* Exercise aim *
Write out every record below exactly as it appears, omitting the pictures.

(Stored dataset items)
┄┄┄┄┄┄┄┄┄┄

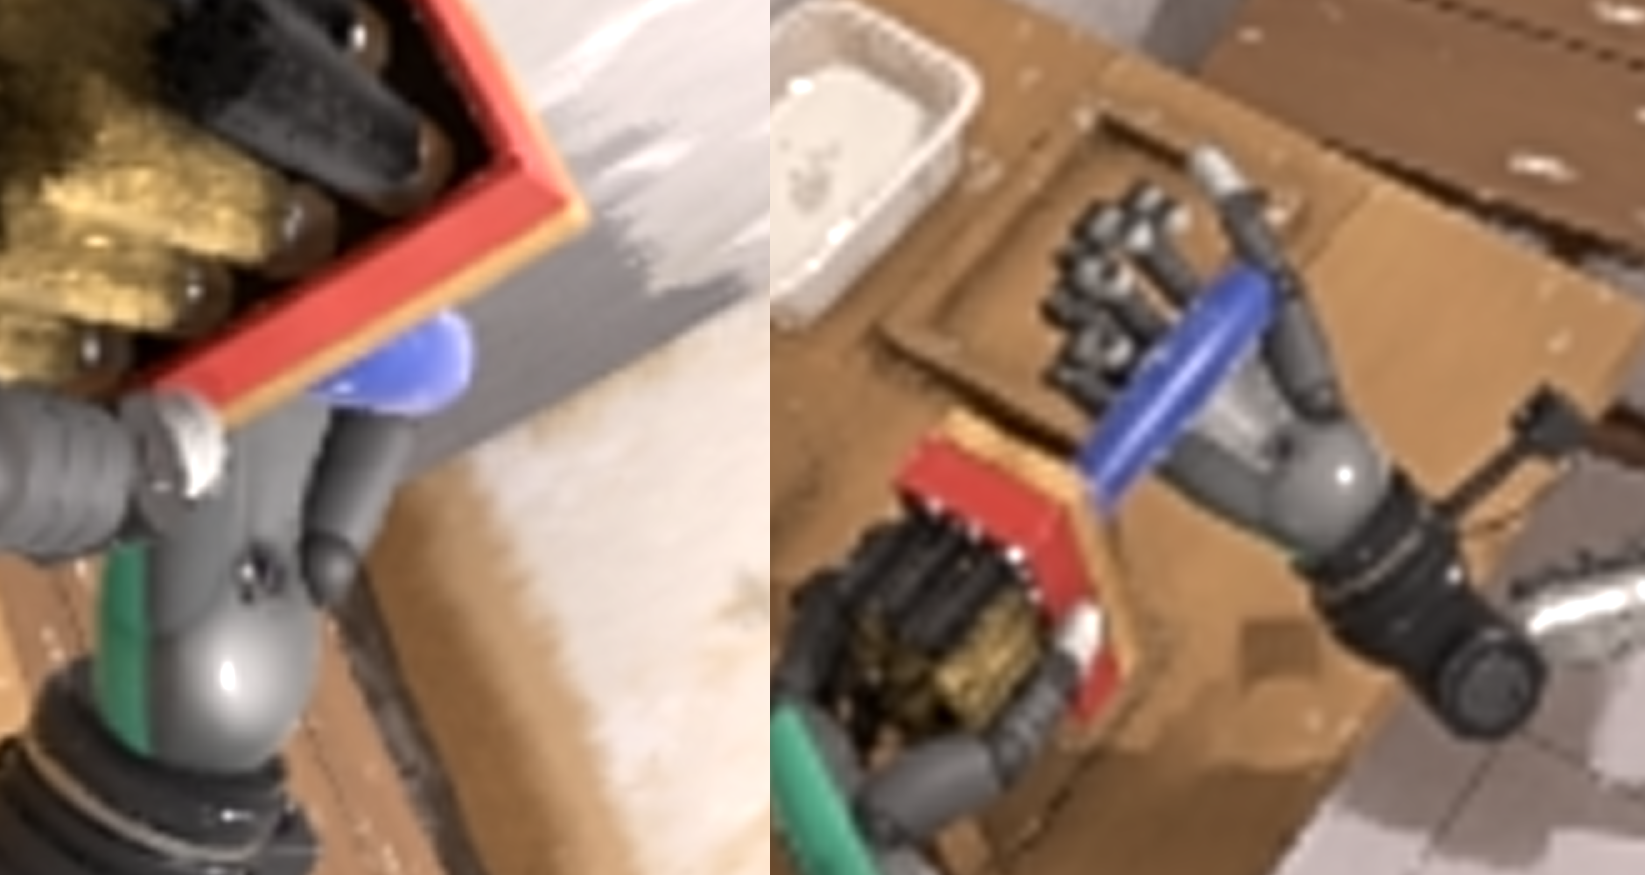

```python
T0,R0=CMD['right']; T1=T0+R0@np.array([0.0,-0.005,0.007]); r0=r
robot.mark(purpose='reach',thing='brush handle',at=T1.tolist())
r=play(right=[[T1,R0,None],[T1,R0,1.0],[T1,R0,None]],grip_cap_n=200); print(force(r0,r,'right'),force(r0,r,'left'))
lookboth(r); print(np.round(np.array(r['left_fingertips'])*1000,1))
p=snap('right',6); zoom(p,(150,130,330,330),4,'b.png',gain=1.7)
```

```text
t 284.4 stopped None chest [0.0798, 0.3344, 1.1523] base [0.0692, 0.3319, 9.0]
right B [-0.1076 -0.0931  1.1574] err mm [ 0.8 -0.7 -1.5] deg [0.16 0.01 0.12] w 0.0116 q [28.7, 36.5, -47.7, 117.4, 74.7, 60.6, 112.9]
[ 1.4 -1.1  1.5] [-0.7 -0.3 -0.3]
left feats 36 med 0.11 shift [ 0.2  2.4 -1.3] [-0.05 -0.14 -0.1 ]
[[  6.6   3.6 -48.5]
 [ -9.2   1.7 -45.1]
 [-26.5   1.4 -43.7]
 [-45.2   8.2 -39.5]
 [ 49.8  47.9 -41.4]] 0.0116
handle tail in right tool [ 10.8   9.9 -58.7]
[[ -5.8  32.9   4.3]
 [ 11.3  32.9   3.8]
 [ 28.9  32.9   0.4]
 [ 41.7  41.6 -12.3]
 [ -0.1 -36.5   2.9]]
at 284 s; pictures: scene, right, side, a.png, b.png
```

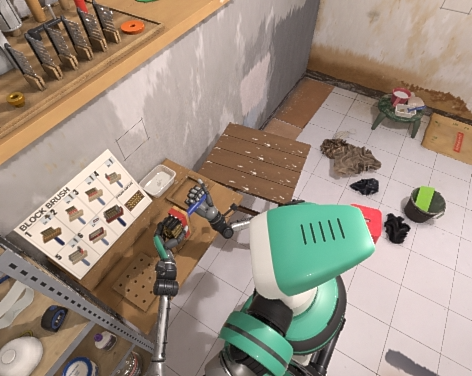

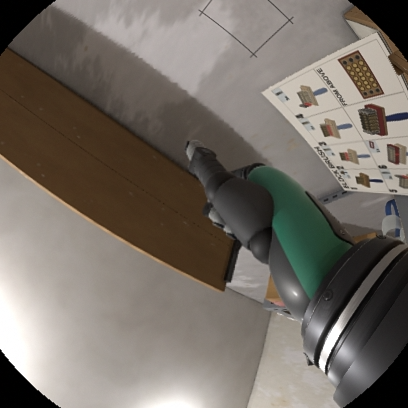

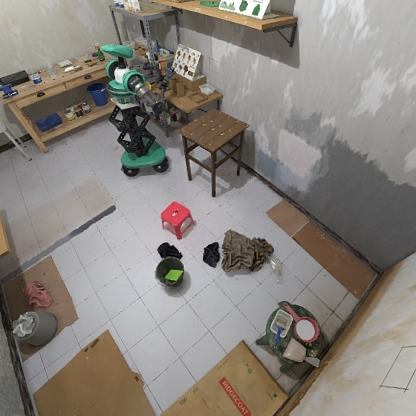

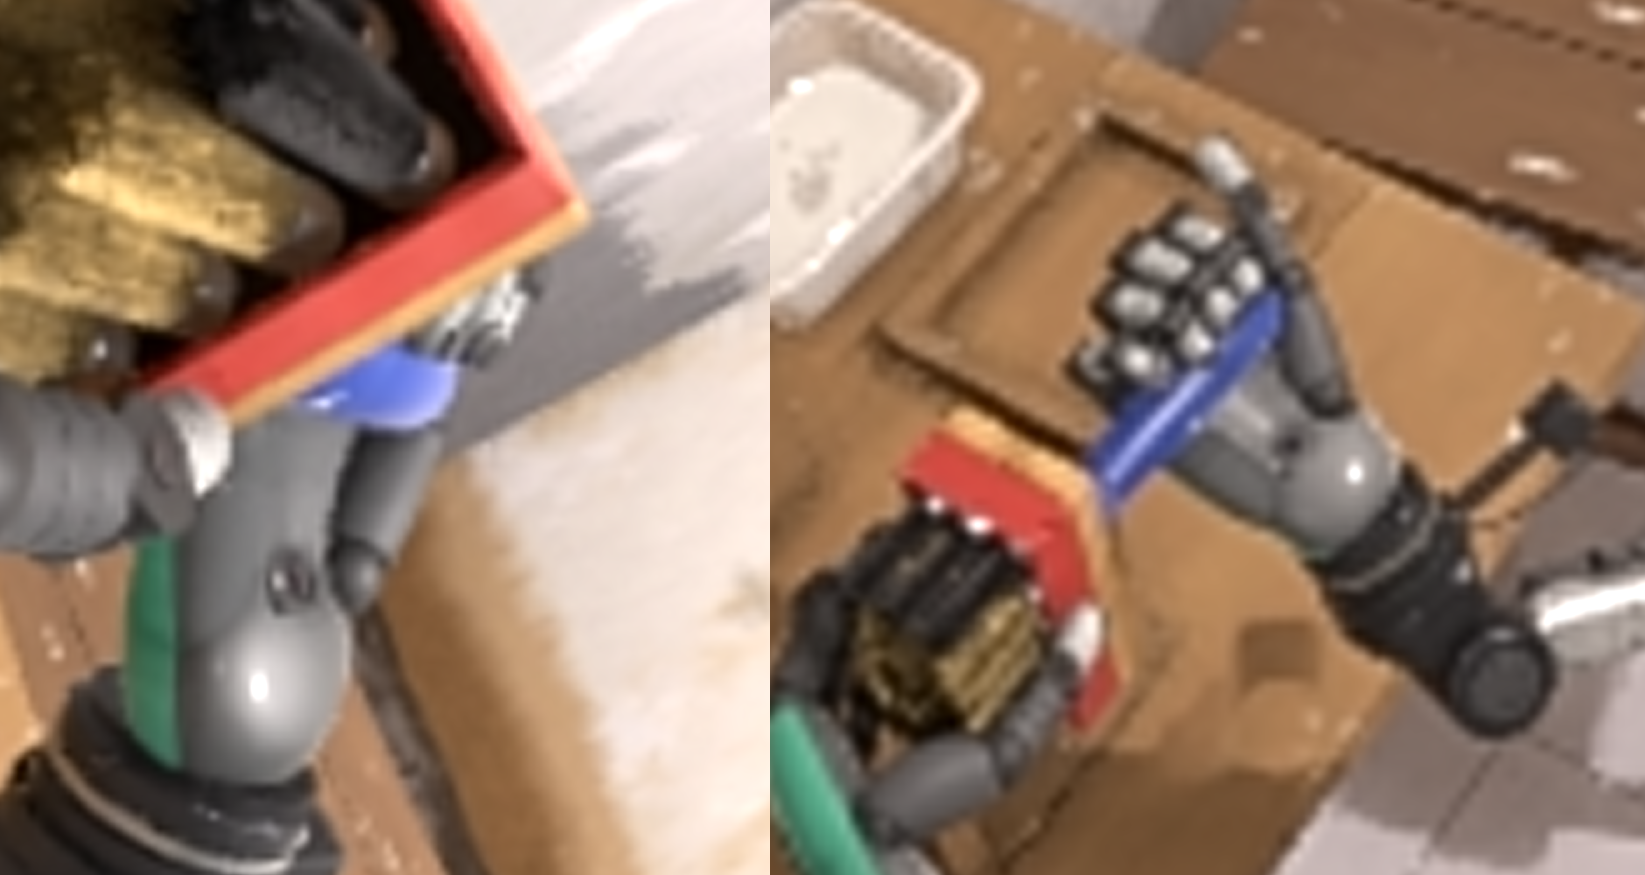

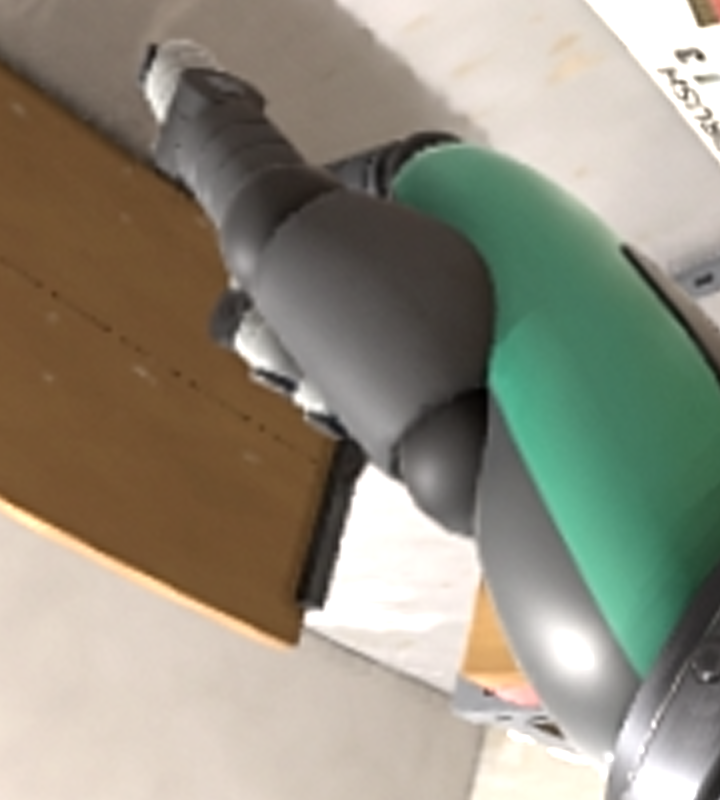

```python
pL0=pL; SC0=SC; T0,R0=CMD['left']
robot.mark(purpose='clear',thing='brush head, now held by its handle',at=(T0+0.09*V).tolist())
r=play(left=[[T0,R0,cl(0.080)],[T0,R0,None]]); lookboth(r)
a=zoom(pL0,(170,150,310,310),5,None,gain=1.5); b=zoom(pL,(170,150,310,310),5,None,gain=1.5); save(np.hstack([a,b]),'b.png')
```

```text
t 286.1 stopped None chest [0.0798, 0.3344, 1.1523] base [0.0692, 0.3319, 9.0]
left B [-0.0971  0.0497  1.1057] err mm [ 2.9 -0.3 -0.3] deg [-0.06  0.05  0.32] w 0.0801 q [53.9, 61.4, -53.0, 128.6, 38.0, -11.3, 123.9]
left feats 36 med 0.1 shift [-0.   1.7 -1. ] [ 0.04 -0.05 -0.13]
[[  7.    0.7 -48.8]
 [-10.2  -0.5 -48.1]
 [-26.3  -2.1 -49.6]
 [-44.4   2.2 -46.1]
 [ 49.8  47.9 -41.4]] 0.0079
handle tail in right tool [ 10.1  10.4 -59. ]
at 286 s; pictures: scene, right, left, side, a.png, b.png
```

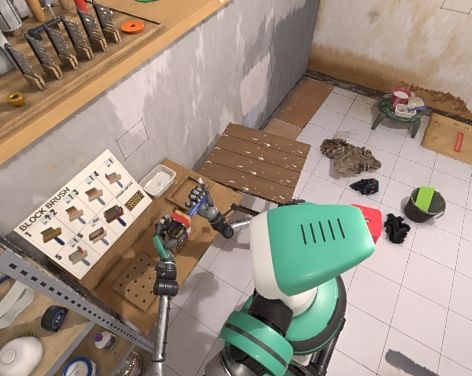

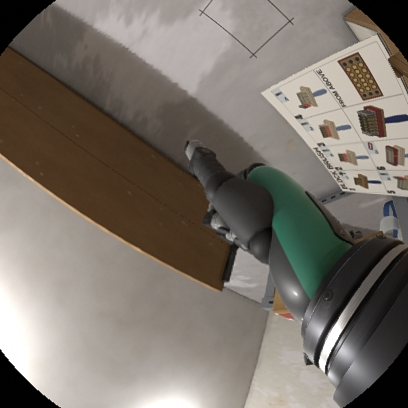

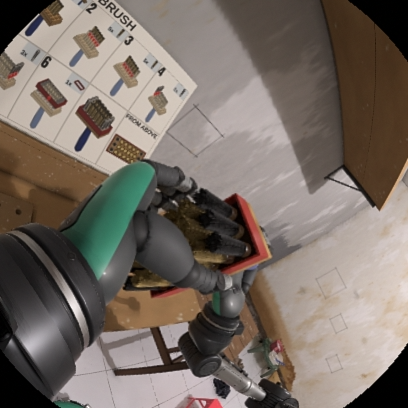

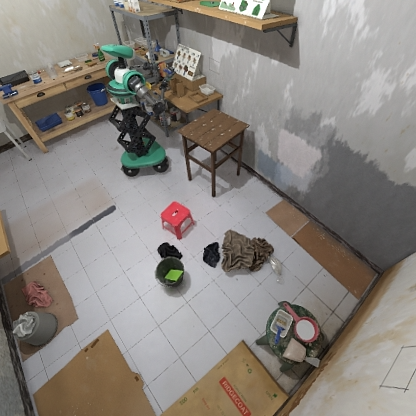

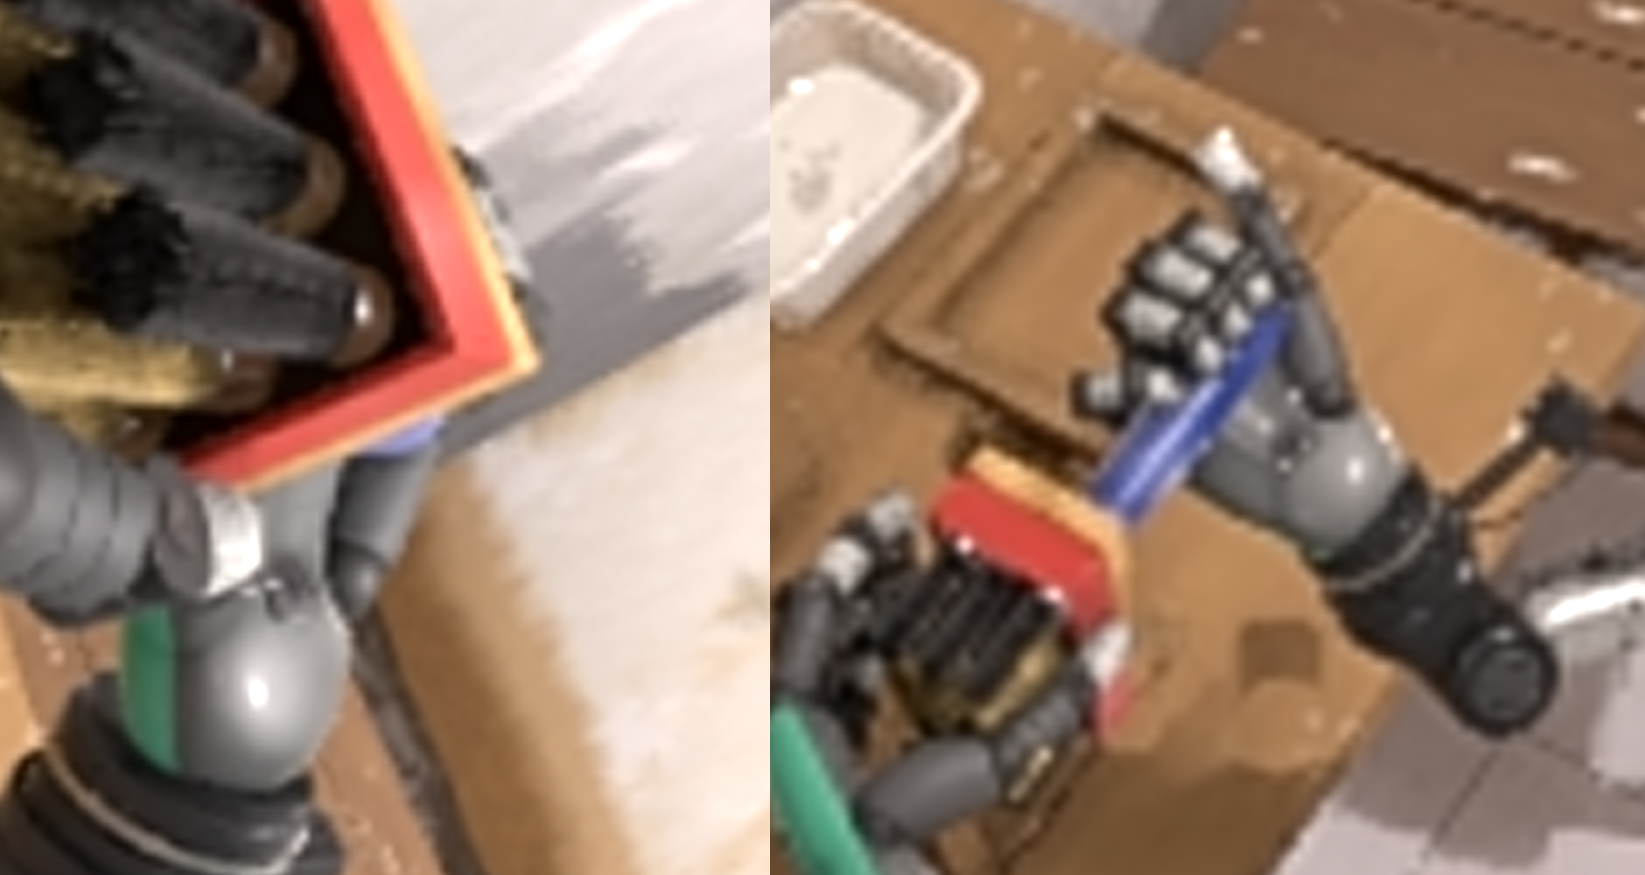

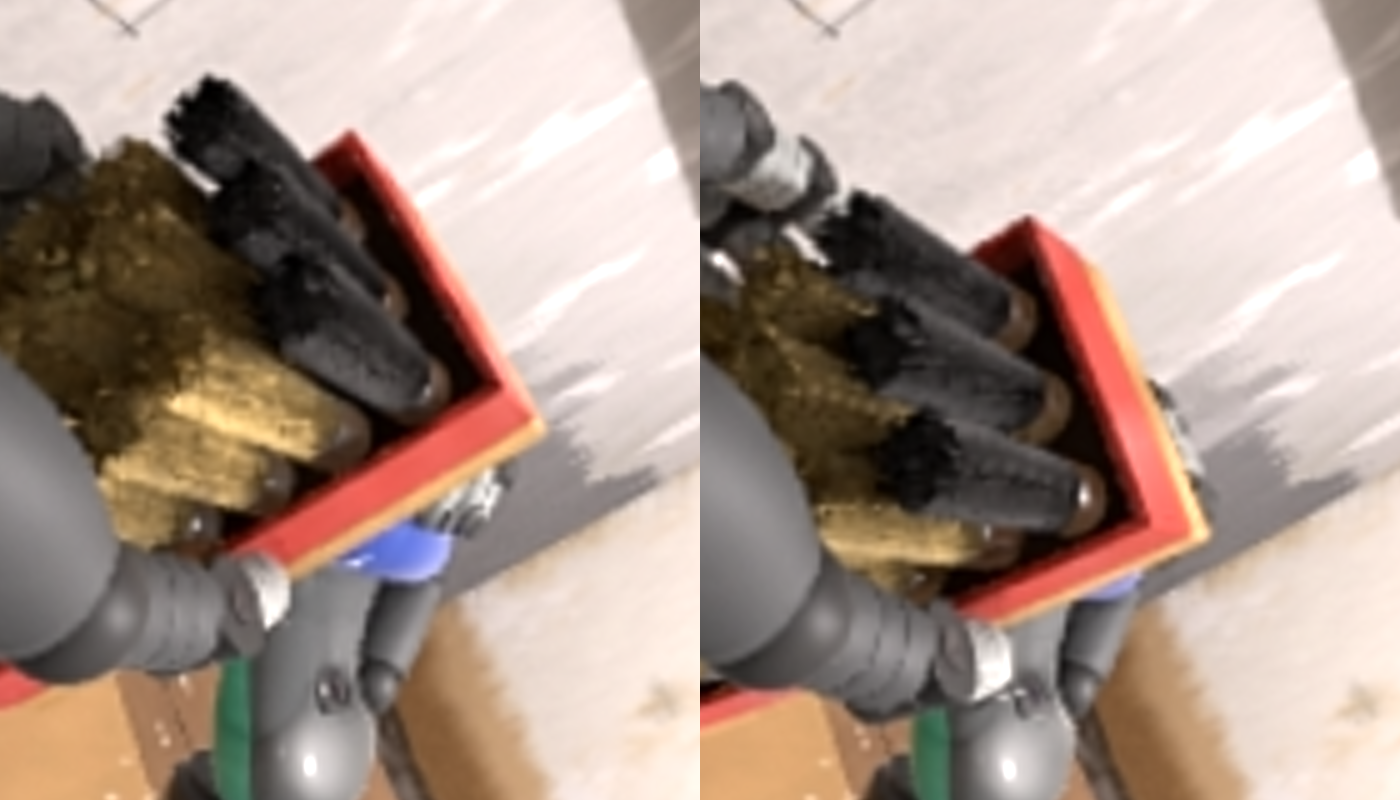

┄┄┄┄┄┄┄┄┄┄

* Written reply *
```python
T0,R0=CMD['right']; T1=T0+R0@np.array([0.0,-0.005,0.007]); r0=r
robot.mark(purpose='reach',thing='brush handle',at=T1.tolist())
r=play(right=[[T1,R0,None],[T1,R0,1.0],[T1,R0,None]],grip_cap_n=200); print(force(r0,r,'right'),force(r0,r,'left'))
lookboth(r); print(np.round(np.array(r['left_fingertips'])*1000,1))
p=snap('right',6); zoom(p,(150,130,330,330),4,'b.png',gain=1.7)
```

```text
t 284.4 stopped None chest [0.0798, 0.3344, 1.1523] base [0.0692, 0.3319, 9.0]
right B [-0.1076 -0.0931  1.1574] err mm [ 0.8 -0.7 -1.5] deg [0.16 0.01 0.12] w 0.0116 q [28.7, 36.5, -47.7, 117.4, 74.7, 60.6, 112.9]
[ 1.4 -1.1  1.5] [-0.7 -0.3 -0.3]
left feats 36 med 0.11 shift [ 0.2  2.4 -1.3] [-0.05 -0.14 -0.1 ]
[[  6.6   3.6 -48.5]
 [ -9.2   1.7 -45.1]
 [-26.5   1.4 -43.7]
 [-45.2   8.2 -39.5]
 [ 49.8  47.9 -41.4]] 0.0116
handle tail in right tool [ 10.8   9.9 -58.7]
[[ -5.8  32.9   4.3]
 [ 11.3  32.9   3.8]
 [ 28.9  32.9   0.4]
 [ 41.7  41.6 -12.3]
 [ -0.1 -36.5   2.9]]
at 284 s; pictures: scene, right, side, a.png, b.png
```






```python
pL0=pL; SC0=SC; T0,R0=CMD['left']
robot.mark(purpose='clear',thing='brush head, now held by its handle',at=(T0+0.09*V).tolist())
r=play(left=[[T0,R0,cl(0.080)],[T0,R0,None]]); lookboth(r)
a=zoom(pL0,(170,150,310,310),5,None,gain=1.5); b=zoom(pL,(170,150,310,310),5,None,gain=1.5); save(np.hstack([a,b]),'b.png')
```

```text
t 286.1 stopped None chest [0.0798, 0.3344, 1.1523] base [0.0692, 0.3319, 9.0]
left B [-0.0971  0.0497  1.1057] err mm [ 2.9 -0.3 -0.3] deg [-0.06  0.05  0.32] w 0.0801 q [53.9, 61.4, -53.0, 128.6, 38.0, -11.3, 123.9]
left feats 36 med 0.1 shift [-0.   1.7 -1. ] [ 0.04 -0.05 -0.13]
[[  7.    0.7 -48.8]
 [-10.2  -0.5 -48.1]
 [-26.3  -2.1 -49.6]
 [-44.4   2.2 -46.1]
 [ 49.8  47.9 -41.4]] 0.0079
handle tail in right tool [ 10.1  10.4 -59. ]
at 286 s; pictures: scene, right, left, side, a.png, b.png
```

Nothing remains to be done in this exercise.